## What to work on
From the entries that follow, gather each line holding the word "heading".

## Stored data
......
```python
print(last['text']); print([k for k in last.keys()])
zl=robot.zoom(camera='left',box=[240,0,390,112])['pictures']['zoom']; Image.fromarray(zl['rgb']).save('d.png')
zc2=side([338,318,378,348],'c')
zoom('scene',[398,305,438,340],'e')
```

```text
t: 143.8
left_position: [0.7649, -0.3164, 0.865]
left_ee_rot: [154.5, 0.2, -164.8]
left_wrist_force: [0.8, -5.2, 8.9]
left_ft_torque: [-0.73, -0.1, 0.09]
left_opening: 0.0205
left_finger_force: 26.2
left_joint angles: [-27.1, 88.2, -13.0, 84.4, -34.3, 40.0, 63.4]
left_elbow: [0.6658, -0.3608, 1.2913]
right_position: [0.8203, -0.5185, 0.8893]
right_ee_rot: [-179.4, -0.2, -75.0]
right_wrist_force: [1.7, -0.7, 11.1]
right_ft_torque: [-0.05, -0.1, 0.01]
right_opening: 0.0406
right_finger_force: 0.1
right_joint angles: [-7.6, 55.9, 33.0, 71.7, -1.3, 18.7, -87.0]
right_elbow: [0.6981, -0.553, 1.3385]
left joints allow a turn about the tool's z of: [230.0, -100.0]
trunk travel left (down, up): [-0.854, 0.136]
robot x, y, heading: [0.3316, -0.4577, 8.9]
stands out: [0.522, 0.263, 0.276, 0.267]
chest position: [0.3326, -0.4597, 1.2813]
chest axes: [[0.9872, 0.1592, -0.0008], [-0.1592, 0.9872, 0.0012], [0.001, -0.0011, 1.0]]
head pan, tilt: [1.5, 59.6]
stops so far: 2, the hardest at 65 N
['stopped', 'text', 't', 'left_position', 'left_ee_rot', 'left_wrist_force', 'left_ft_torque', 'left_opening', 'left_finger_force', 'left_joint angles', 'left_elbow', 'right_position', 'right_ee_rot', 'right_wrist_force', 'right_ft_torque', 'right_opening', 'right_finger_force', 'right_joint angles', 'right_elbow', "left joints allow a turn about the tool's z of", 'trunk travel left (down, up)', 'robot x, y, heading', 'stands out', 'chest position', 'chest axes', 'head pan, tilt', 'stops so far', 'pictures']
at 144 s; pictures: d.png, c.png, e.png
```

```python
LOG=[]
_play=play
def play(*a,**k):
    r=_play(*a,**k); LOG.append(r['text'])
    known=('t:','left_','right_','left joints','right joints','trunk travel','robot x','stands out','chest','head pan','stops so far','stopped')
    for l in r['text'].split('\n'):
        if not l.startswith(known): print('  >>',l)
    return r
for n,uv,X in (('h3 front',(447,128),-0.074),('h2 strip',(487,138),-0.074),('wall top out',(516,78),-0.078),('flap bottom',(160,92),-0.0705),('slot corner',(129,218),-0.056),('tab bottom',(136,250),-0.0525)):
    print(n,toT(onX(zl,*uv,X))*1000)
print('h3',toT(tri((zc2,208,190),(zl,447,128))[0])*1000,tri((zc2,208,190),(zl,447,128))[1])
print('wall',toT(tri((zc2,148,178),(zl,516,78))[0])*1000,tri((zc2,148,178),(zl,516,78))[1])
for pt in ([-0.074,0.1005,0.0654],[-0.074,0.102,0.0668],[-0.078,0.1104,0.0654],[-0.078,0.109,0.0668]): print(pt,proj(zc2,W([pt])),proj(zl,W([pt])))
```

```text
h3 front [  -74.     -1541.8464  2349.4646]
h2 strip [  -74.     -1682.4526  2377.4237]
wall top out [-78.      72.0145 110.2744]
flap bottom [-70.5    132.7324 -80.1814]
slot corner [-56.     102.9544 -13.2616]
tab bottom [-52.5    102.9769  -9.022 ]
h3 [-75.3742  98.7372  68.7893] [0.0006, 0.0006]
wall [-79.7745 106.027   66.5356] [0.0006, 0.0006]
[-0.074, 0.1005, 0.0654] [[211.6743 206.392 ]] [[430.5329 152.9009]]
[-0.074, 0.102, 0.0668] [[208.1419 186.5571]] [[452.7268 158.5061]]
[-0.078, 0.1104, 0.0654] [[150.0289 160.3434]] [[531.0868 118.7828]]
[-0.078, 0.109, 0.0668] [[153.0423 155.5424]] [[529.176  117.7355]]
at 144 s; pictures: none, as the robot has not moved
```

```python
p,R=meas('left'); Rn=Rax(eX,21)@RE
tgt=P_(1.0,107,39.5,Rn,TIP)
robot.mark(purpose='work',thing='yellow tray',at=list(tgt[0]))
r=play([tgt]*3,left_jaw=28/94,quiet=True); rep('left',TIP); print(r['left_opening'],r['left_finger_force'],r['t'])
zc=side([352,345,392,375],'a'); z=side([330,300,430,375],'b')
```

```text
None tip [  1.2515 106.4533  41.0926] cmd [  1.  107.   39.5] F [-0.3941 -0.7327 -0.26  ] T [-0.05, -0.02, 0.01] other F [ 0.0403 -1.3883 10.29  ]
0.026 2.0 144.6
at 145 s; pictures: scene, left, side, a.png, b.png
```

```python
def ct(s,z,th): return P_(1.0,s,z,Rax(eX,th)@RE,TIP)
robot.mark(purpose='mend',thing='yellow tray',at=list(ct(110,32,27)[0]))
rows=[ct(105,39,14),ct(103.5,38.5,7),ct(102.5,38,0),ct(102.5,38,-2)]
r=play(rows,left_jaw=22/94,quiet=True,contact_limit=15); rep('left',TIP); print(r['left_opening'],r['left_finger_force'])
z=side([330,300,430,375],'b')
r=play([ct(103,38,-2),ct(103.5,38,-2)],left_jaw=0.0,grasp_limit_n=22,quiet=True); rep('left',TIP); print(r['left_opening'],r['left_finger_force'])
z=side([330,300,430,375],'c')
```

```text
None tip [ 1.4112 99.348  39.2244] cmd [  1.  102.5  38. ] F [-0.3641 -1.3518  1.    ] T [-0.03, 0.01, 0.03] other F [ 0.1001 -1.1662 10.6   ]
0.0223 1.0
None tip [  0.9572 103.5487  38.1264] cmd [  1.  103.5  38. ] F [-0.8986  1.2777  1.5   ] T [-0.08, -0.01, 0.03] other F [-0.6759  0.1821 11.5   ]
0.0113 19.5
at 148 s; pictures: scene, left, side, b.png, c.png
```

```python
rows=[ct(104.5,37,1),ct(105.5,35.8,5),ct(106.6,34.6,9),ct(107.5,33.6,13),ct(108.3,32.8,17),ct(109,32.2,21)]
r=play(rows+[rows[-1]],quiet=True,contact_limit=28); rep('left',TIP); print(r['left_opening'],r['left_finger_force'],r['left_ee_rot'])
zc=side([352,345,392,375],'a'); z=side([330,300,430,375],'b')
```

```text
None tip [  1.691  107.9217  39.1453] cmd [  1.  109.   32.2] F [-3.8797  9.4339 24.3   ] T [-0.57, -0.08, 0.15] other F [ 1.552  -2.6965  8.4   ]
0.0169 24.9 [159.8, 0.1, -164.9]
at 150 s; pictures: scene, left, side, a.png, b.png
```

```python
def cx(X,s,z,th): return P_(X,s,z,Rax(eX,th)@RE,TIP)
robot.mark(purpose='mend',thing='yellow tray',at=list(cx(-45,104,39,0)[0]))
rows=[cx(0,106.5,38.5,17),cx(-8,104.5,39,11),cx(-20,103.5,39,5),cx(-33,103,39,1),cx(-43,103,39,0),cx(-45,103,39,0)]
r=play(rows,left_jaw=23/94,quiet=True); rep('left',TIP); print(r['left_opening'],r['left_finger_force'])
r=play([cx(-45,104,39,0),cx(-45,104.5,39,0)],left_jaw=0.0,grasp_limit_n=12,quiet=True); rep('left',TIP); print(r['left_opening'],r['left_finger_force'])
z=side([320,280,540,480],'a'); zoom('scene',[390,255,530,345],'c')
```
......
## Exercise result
robot x, y, heading: [0.3316, -0.4577, 8.9]
['stopped', 'text', 't', 'left_position', 'left_ee_rot', 'left_wrist_force', 'left_ft_torque', 'left_opening', 'left_finger_force', 'left_joint angles', 'left_elbow', 'right_position', 'right_ee_rot', 'right_wrist_force', 'right_ft_torque', 'right_opening', 'right_finger_force', 'right_joint angles', 'right_elbow', "left joints allow a turn about the tool's z of", 'trunk travel left (down, up)', 'robot x, y, heading', 'stands out', 'chest position', 'chest axes', 'head pan, tilt', 'stops so far', 'pictures']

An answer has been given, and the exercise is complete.